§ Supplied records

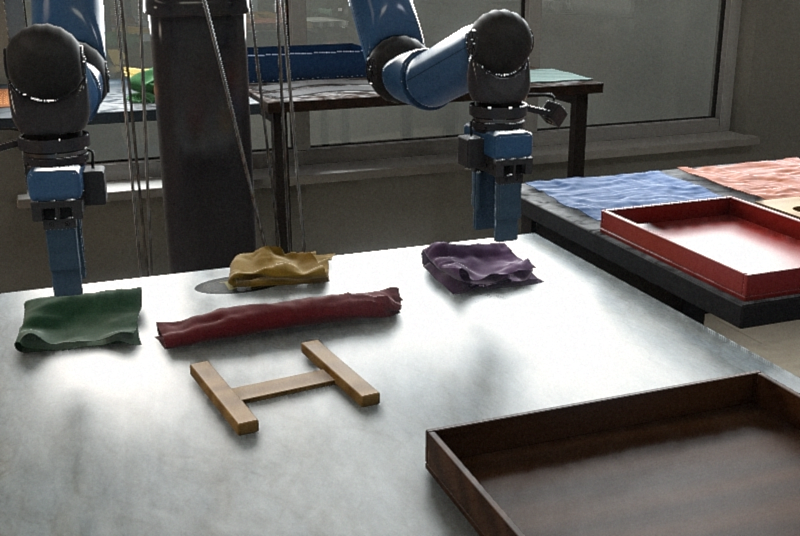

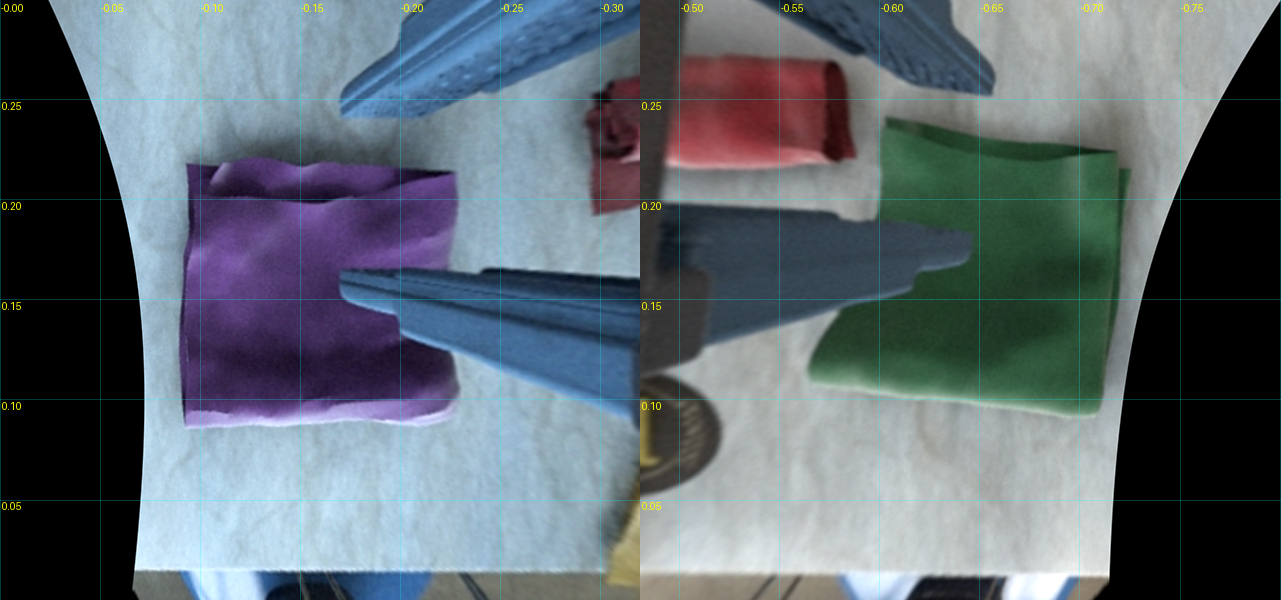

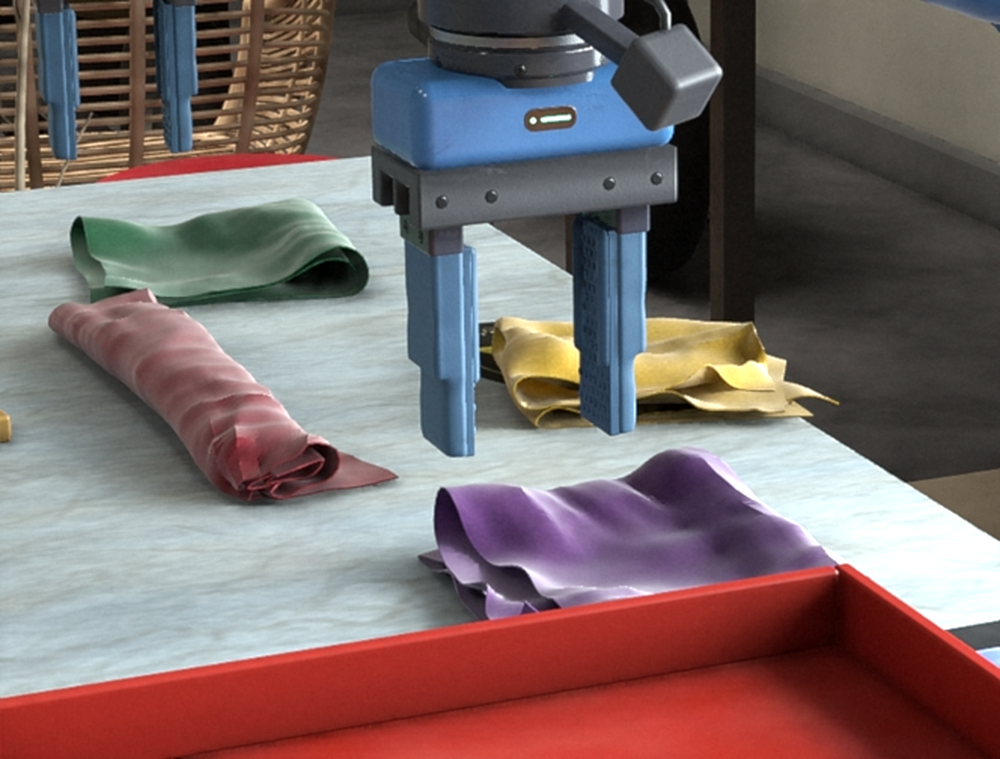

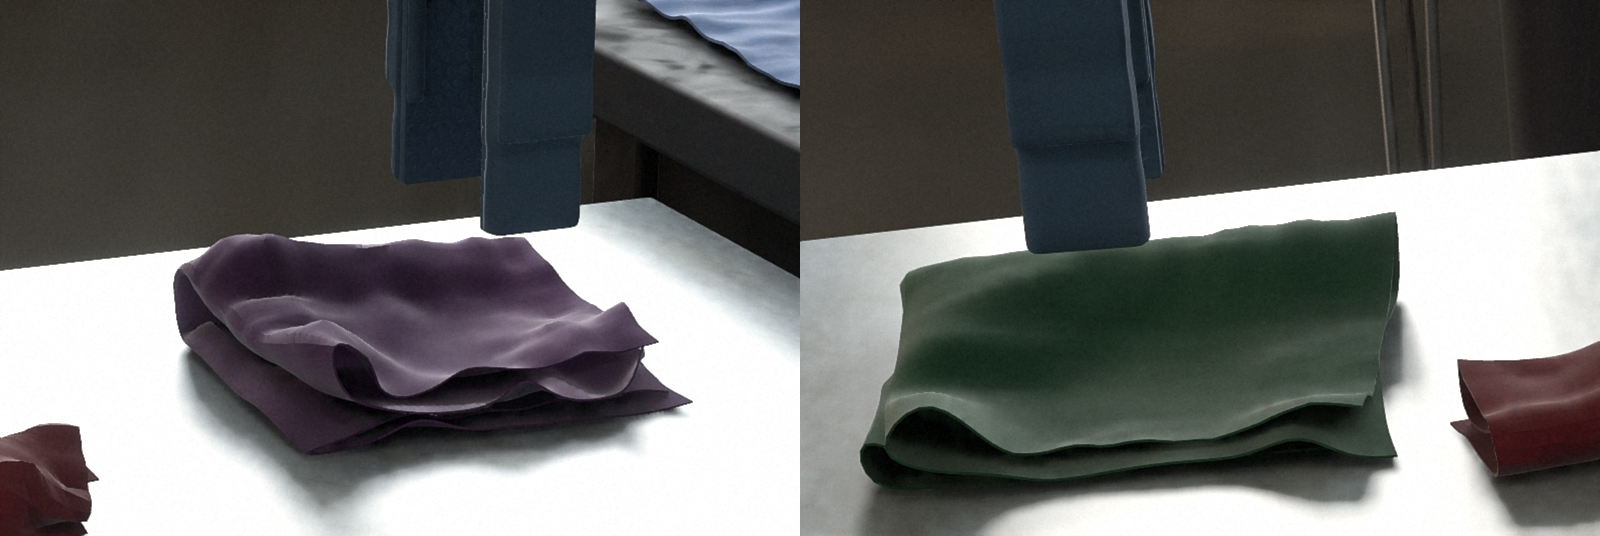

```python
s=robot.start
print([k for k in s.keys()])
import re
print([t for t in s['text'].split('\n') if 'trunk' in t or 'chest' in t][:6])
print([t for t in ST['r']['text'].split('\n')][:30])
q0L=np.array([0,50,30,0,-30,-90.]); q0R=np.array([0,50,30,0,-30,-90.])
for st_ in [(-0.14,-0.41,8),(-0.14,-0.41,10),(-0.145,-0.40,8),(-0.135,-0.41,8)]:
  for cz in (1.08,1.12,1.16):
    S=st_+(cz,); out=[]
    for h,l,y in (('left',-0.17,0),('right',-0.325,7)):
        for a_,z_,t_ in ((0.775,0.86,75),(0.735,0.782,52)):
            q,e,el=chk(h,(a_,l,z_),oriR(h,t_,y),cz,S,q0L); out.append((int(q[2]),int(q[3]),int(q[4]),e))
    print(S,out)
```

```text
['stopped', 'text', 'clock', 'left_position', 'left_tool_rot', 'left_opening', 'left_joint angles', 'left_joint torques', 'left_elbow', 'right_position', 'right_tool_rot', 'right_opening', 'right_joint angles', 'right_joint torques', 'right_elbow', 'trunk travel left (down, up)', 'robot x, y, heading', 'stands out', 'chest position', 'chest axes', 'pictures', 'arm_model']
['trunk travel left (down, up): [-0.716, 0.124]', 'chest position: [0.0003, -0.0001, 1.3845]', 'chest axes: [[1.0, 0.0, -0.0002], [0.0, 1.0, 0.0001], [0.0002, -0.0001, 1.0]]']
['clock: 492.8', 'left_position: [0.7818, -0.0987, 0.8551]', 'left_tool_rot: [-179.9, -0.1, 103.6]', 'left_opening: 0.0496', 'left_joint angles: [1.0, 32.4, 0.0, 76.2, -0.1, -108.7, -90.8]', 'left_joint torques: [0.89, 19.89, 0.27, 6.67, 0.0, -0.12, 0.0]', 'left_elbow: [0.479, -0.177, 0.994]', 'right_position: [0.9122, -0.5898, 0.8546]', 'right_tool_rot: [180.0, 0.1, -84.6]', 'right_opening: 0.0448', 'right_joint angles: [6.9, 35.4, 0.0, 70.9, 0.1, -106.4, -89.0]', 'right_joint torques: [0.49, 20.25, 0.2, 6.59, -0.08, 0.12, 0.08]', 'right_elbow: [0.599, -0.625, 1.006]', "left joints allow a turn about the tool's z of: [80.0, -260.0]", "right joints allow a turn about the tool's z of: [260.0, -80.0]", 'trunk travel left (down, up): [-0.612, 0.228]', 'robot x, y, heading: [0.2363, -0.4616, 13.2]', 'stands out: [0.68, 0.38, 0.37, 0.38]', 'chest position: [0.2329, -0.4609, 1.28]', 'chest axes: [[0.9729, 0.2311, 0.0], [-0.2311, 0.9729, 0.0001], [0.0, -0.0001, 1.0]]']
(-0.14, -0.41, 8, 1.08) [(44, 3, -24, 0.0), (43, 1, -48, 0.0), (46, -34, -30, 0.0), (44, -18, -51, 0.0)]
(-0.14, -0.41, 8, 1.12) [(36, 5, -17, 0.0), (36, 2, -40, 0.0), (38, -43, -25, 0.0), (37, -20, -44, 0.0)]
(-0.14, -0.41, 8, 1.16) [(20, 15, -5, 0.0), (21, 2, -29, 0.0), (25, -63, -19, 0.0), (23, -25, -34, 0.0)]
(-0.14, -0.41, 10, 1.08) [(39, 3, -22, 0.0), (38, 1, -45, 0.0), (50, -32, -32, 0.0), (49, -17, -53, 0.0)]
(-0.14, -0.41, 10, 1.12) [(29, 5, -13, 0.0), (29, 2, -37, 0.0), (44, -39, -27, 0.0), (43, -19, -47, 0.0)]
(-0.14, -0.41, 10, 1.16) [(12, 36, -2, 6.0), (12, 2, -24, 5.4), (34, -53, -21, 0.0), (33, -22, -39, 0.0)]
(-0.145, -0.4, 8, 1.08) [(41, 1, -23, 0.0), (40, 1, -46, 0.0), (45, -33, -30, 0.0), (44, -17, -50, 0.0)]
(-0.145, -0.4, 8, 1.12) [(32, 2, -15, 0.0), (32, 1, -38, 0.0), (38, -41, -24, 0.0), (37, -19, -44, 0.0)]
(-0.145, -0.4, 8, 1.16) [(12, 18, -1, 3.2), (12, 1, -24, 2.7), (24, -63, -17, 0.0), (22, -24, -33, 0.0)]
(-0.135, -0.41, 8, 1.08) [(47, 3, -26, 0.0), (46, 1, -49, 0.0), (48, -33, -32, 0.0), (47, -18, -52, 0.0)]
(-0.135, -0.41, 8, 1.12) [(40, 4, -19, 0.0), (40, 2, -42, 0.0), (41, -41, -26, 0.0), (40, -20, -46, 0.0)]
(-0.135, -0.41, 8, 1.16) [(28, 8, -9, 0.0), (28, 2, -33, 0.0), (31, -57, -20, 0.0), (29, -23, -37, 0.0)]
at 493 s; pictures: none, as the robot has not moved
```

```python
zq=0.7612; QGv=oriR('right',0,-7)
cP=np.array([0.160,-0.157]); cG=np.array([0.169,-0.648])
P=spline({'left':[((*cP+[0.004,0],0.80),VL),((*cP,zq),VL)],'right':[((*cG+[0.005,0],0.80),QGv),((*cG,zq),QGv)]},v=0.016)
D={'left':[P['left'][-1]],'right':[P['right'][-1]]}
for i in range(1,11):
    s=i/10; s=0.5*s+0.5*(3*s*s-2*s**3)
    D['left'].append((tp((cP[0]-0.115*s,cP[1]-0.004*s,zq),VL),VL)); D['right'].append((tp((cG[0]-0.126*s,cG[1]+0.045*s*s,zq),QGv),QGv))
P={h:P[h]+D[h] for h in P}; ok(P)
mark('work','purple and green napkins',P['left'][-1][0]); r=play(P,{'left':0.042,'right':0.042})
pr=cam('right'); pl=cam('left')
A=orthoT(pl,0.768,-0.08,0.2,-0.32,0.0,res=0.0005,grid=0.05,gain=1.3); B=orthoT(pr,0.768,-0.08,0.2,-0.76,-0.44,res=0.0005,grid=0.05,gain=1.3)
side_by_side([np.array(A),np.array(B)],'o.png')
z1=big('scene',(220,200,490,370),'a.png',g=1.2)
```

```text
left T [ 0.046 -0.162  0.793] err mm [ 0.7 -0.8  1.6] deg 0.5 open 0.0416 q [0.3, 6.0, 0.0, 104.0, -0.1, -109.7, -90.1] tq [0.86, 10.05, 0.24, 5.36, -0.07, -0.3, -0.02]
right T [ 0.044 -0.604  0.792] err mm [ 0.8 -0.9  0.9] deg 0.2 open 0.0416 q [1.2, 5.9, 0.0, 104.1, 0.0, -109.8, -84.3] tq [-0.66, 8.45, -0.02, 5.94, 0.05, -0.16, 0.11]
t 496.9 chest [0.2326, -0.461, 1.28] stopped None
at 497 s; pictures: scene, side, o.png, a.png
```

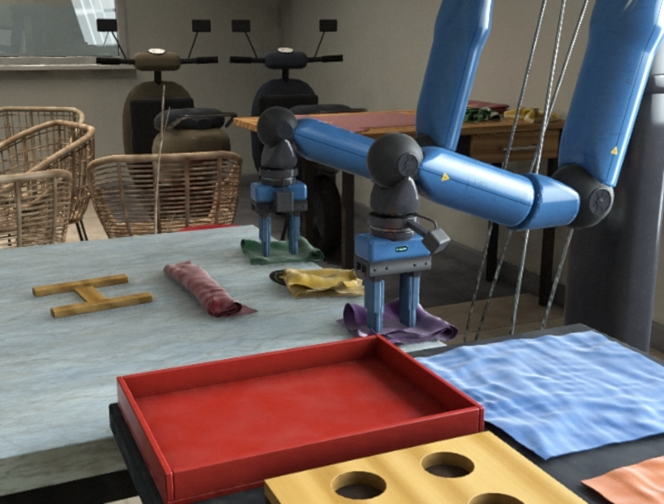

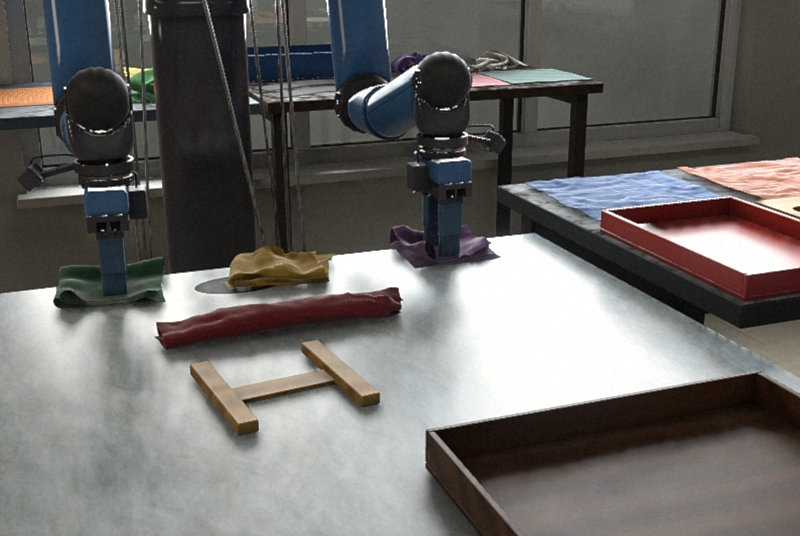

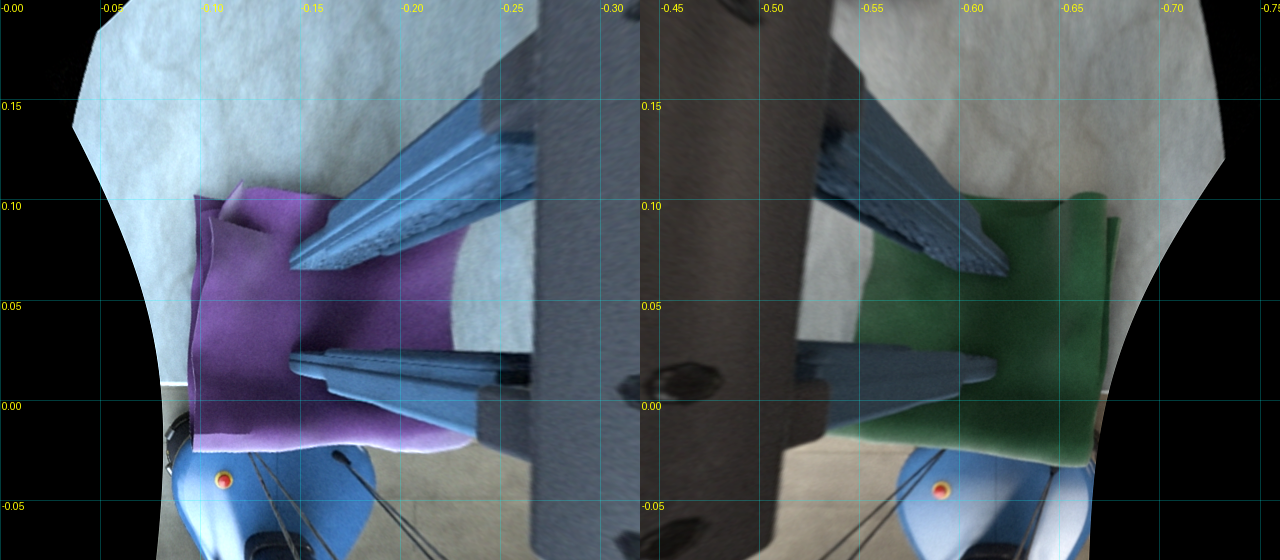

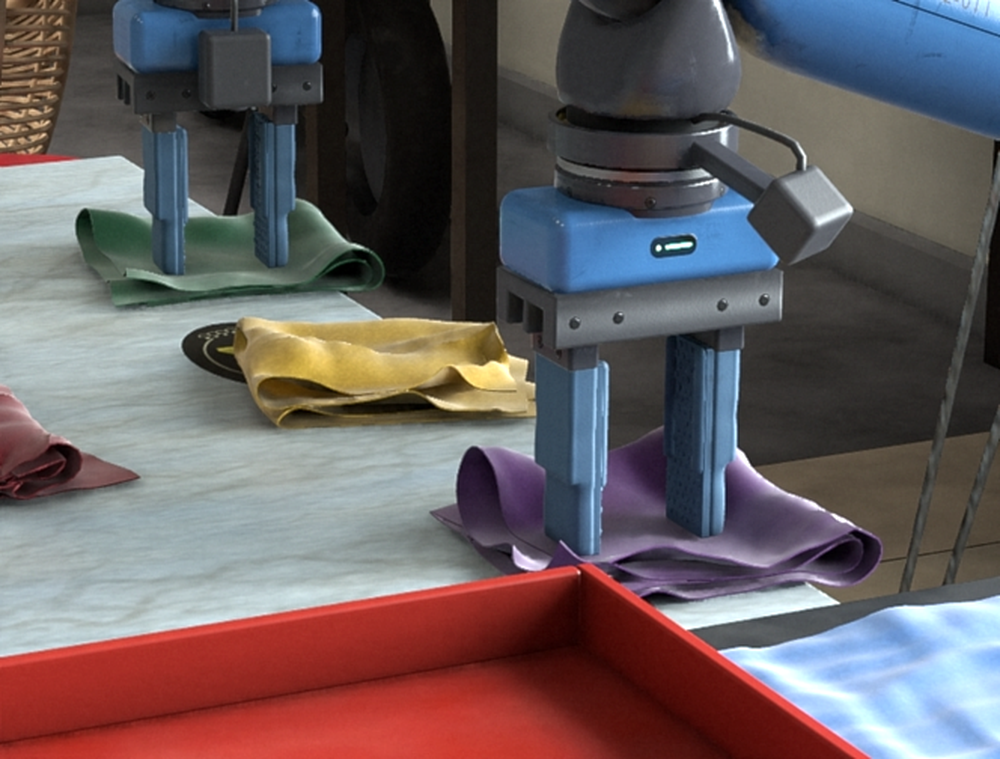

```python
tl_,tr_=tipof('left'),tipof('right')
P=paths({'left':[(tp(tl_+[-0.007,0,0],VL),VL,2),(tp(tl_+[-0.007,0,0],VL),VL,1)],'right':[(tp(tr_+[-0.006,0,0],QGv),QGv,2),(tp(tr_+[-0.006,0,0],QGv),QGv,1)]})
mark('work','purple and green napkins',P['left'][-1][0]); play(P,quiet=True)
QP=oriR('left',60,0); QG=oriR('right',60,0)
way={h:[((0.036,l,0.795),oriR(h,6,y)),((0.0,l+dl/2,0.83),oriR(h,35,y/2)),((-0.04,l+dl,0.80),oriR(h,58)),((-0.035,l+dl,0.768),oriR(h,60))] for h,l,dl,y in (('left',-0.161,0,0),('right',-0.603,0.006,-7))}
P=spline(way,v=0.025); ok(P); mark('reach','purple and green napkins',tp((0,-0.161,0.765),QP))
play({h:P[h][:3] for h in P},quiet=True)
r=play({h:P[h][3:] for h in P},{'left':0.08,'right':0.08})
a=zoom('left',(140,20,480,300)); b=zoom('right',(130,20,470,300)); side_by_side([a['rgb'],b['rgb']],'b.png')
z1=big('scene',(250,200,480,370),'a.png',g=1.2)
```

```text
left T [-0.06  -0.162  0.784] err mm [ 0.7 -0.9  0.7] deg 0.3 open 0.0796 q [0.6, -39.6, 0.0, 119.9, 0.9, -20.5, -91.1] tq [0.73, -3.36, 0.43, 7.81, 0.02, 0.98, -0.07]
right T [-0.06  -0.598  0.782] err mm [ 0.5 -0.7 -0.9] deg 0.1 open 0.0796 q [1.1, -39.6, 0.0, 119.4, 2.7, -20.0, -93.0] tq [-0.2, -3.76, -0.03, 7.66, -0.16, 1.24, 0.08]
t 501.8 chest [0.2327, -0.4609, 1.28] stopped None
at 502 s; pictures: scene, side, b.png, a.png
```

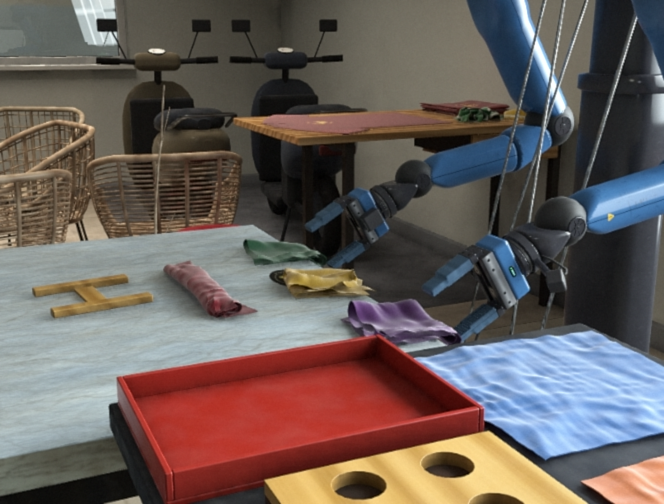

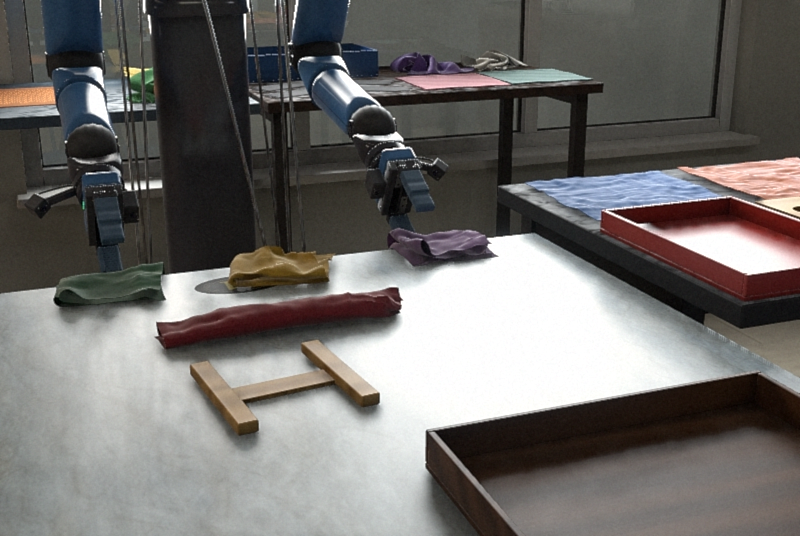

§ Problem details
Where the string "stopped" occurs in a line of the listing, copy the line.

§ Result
['stopped', 'text', 'clock', 'left_position', 'left_tool_rot', 'left_opening', 'left_joint angles', 'left_joint torques', 'left_elbow', 'right_position', 'right_tool_rot', 'right_opening', 'right_joint angles', 'right_joint torques', 'right_elbow', 'trunk travel left (down, up)', 'robot x, y, heading', 'stands out', 'chest position', 'chest axes', 'pictures', 'arm_model']
t 496.9 chest [0.2326, -0.461, 1.28] stopped None
t 501.8 chest [0.2327, -0.4609, 1.28] stopped None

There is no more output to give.